Christianity is patently untrue. Its basic premise—that an all-powerful god who had created the universe caused a virgin to have a son by him who became a religious preacher and miracle-worker in an obscure border area of the Roman empire, was killed and then rose from the dead and eventually ascended into the sky and disappeared—is not only ridiculous but also biologically and physically impossible. It just never happened. It is not a matter of great importance whether or not there was an “historical Jesus” since if there was he would not have been the “Son of God”. And he wouldn't have walked on water, turned water into wine or raised the dead either.

At the birth of Christianity men not only longed for a new structure of society, for peace, justice, and happiness on earth, but they trembled at the expectation of the early occurrence of world-wide catastrophe which would put a terrible end to all existence. In the New Testament Jesus is often reported as saying that the world is about to end and that the end will come in the lifetime of his listeners (Matthew 4,17; 10,23; 16,28; 24,34). This is why he advocated giving away personal possessions, and forms the basis of the myth that Jesus was an early socialist. We agree that what evidence there is seems to show that the first Christians practised a form of what Kautsky in his Foundations of Christianity called “a communism in articles of consumption”, but it also shows that they were more interested in the world “to come”, which they believed to be imminent, than in changing the corrupt (as they saw it) world in which they lived.

Many defenders of the Enlightenment tradition of respect for reason and evidence against its traditional foe, religion. But they see nothing wrong with capitalism. Socialists share in the Enlightenment inheritance but recognise that the main source of irrationality in the modern world is to be found in the capitalist system of society. For socialists, therefore, the struggle against religion cannot be separated from the struggle for socialism. We fight religious superstition wherever it is an obstacle to socialism, but we are opposed to religion only insofar as it is an obstacle to socialism. Belief in religion – any religion – warps and hampers the ability to think objectively, particularly about social and political issues such as those now filling the newspapers (Islam, immigration, cultural clashes, etc.). In order to grasp the urgent need for and the possibility of achieving major social change one must first be able to think clearly and to understand just how capitalism works – or, quite often, doesn't. This is something men and women are much less able to do if their heads are full of religious fantasy and their thinking is correspondingly irrational. The disappearance of all religious beliefs, whether “We poor sinners here below” or “Allah's will be done!” should be seen as an essential part of our struggle for socialism and not just as a fringe irrelevance.

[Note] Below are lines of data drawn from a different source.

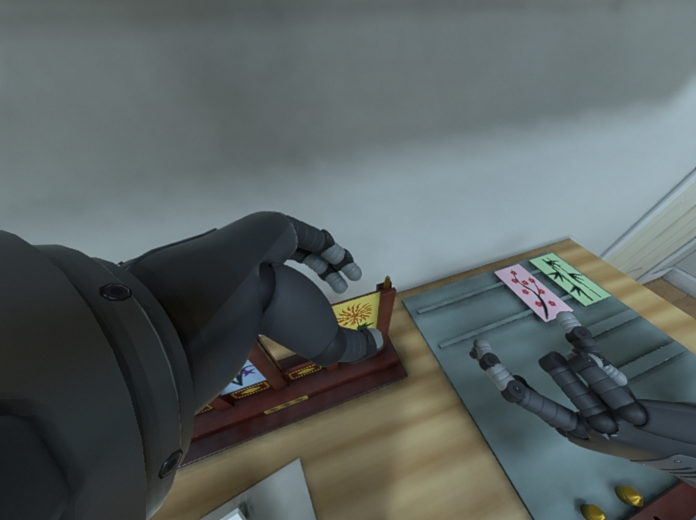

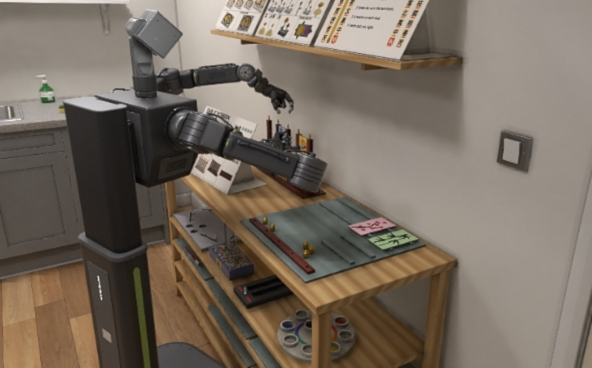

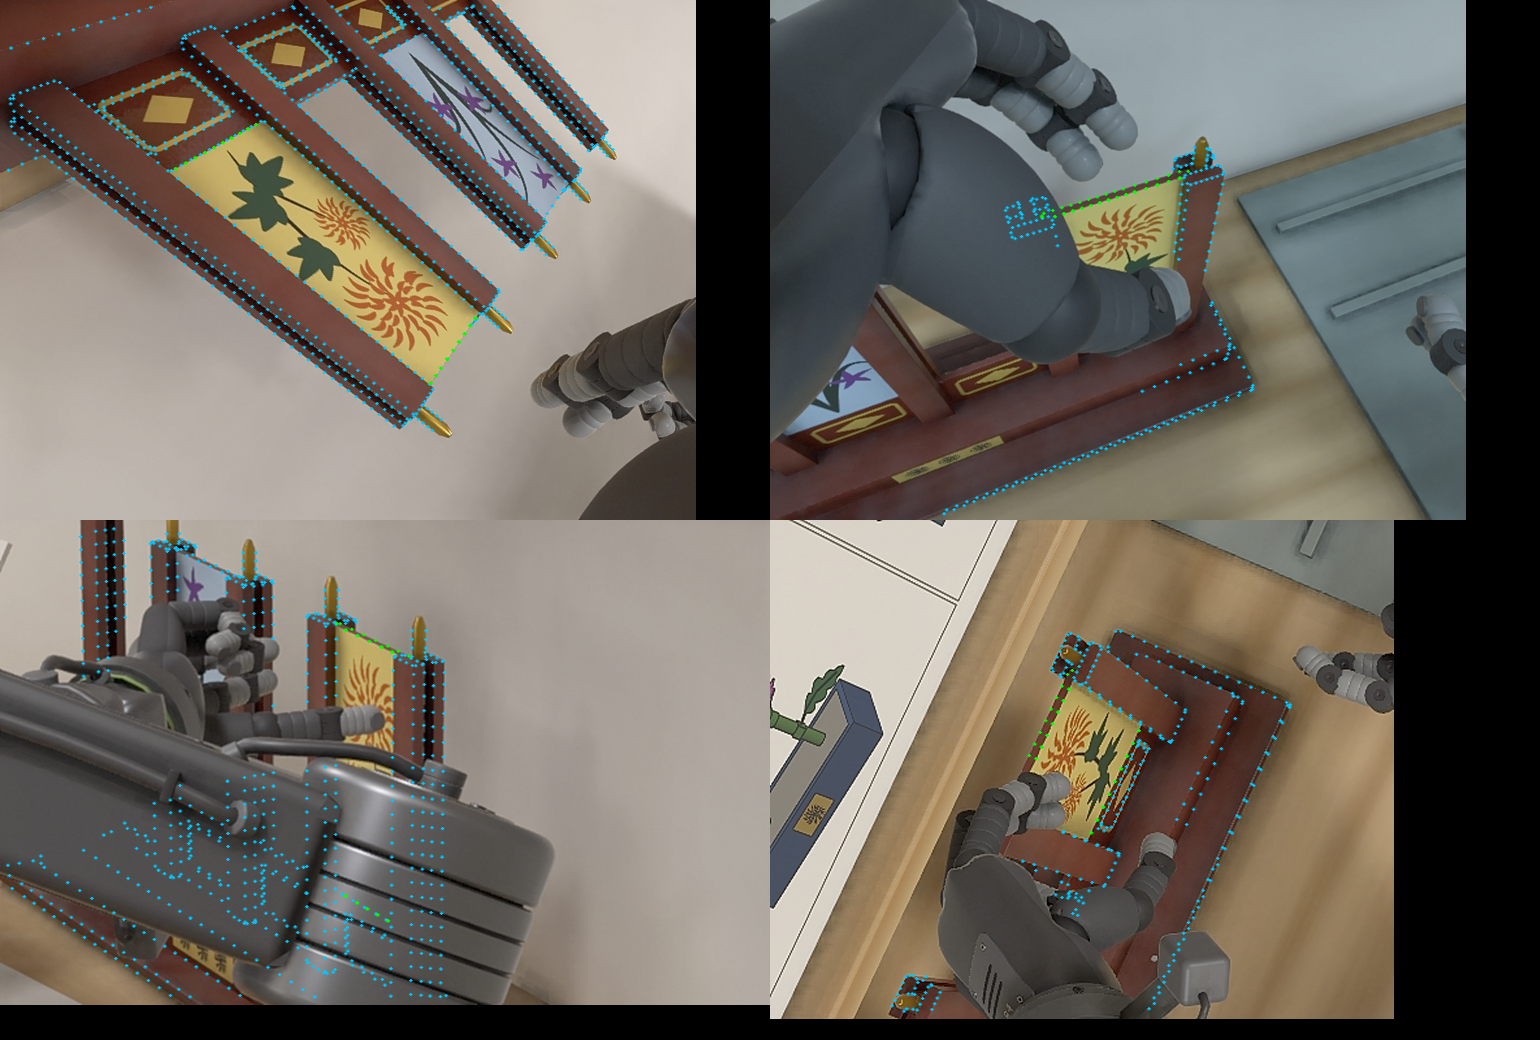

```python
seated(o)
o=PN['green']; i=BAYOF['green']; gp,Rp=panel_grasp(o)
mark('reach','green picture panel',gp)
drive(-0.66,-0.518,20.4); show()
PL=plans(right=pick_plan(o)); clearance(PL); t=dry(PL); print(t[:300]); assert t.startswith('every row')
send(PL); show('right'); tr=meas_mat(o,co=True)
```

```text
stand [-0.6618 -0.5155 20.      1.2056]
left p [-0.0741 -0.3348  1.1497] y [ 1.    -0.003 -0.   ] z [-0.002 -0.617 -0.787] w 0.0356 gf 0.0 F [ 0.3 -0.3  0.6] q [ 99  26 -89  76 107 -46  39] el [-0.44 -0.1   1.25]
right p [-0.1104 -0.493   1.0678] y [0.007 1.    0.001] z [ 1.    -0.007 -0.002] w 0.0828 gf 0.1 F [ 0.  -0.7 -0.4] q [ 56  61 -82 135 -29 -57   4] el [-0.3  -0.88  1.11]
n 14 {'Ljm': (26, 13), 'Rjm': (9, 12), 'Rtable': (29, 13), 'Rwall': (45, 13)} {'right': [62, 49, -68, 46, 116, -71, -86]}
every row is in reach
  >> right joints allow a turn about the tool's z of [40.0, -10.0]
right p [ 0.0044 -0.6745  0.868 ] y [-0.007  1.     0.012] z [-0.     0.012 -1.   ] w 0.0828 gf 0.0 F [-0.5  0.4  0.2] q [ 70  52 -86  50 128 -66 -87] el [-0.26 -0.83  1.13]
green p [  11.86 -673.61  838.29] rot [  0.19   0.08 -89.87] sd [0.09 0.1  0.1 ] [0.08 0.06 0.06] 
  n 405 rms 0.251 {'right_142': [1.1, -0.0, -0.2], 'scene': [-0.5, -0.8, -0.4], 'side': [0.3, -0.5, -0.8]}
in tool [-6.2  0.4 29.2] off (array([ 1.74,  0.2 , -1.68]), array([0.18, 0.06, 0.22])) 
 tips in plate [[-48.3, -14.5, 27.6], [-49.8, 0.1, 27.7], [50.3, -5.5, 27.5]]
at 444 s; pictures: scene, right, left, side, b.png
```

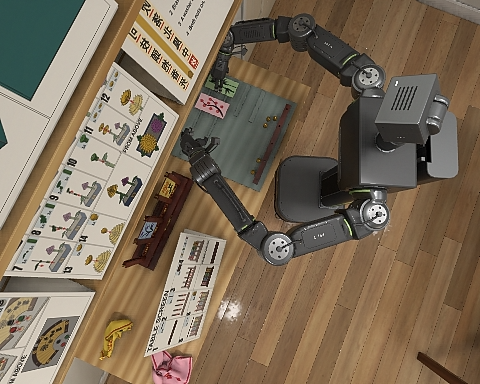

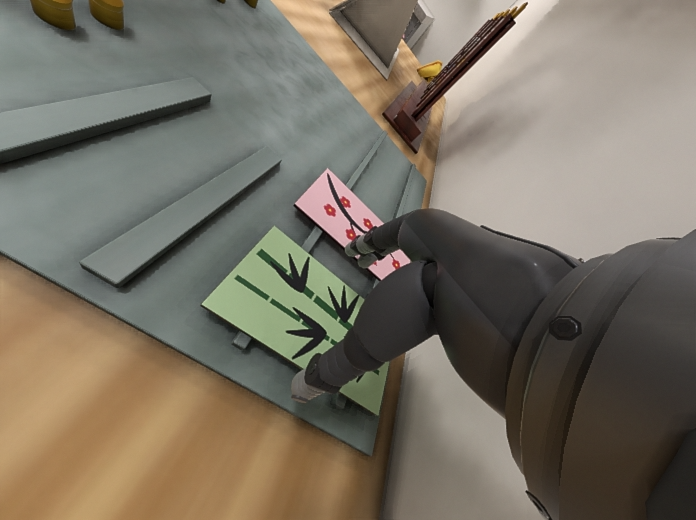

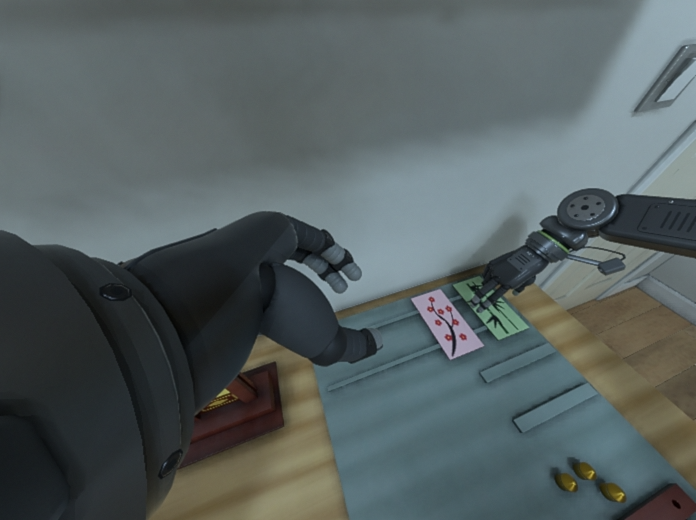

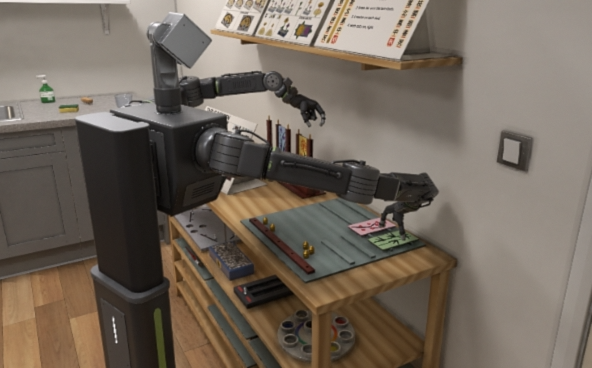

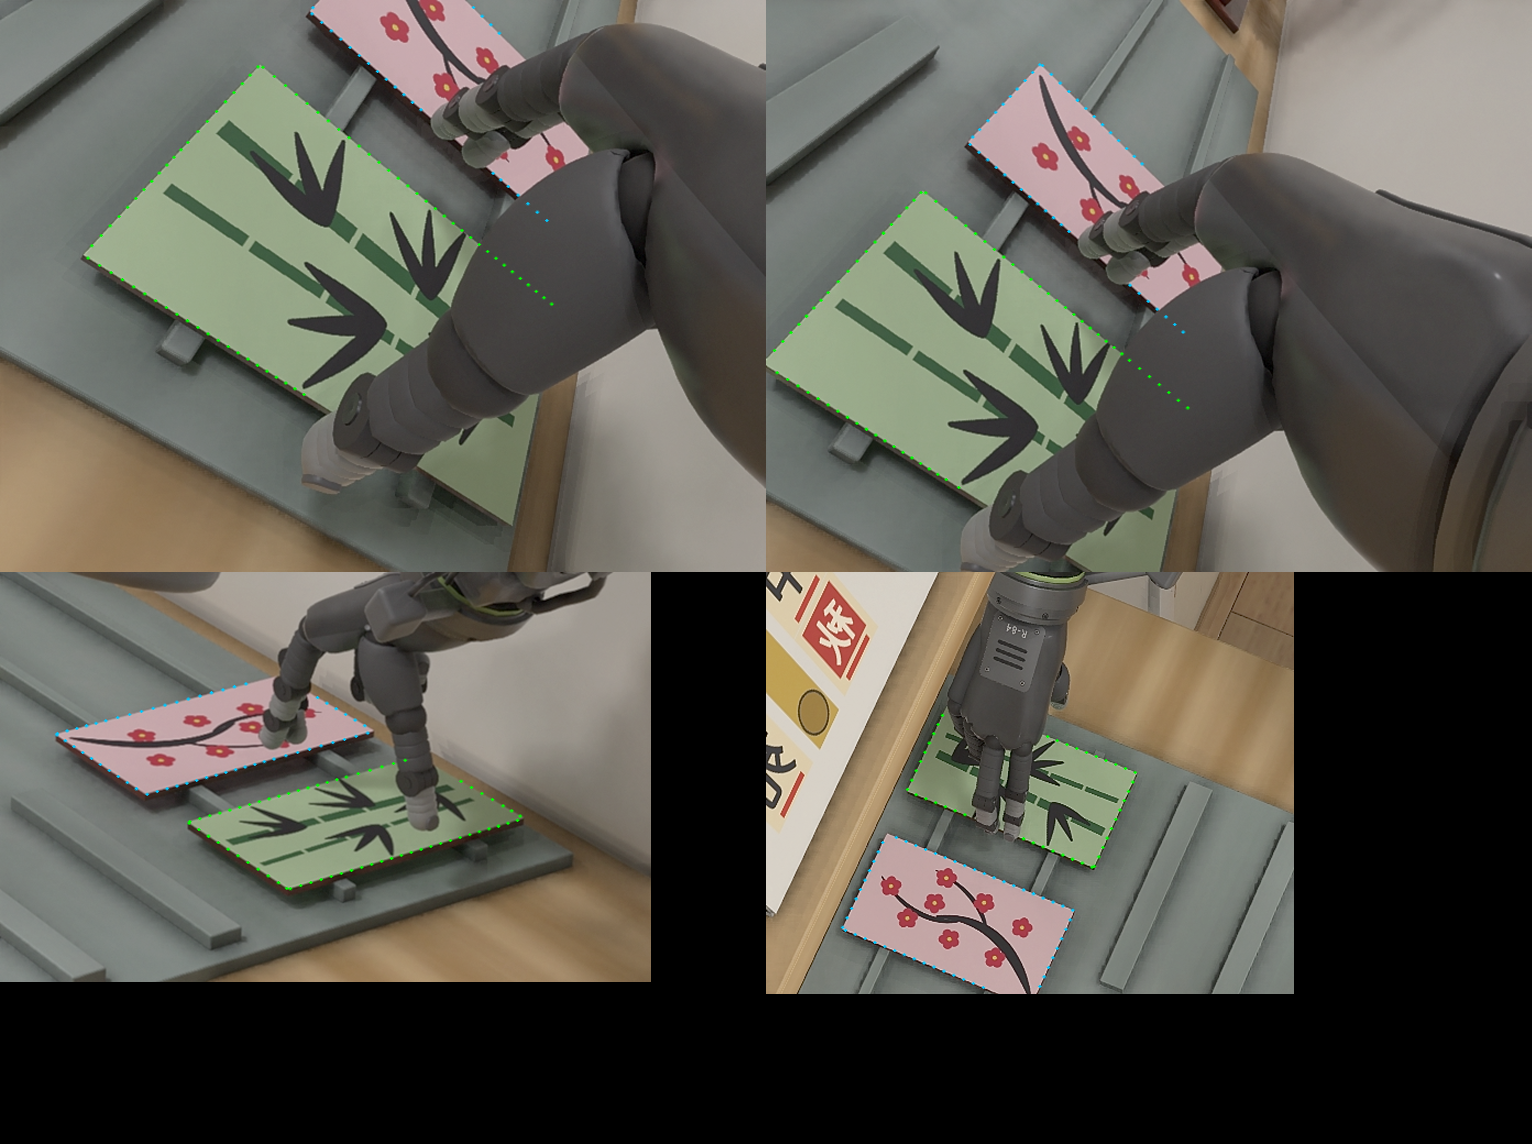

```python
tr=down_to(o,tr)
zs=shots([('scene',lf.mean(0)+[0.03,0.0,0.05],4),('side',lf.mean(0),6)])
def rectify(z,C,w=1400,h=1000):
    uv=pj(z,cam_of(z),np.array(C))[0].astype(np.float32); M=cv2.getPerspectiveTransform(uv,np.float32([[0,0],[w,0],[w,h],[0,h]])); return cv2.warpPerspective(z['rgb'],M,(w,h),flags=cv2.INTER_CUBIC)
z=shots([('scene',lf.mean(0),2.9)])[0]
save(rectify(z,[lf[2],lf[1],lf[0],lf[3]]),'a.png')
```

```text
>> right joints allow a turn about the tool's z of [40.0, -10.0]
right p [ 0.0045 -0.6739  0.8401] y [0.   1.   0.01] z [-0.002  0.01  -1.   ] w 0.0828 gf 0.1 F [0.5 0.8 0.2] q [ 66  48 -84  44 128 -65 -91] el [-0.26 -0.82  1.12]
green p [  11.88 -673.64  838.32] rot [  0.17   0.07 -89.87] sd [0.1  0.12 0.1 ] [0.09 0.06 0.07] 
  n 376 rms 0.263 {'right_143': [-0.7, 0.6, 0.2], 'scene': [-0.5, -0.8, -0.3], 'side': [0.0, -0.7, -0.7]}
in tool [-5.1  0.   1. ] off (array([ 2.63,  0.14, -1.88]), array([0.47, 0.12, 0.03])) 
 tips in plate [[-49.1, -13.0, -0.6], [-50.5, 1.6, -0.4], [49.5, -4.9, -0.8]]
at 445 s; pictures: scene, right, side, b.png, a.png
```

The case for socialism, as the common ownership and democratic control of the means of production, is a secular doctrine based on the facts of the situation today and not on quotations from the sacred texts of one particular religion. We say that socialist understanding is based not simply on a materialist approach to history (no supernatural intervention) but also on a materialist approach to the universe (no supernatural intervention there either), and also to life – this is the only one all of us are going to get, so let's make the most of it by establishing the best material environment for it, down here on Earth, i.e the common ownership and democratic control of the means of production. We readily accept that people can – and do – hold contradictory views but don't see this as something to be encouraged by opening our ranks to them.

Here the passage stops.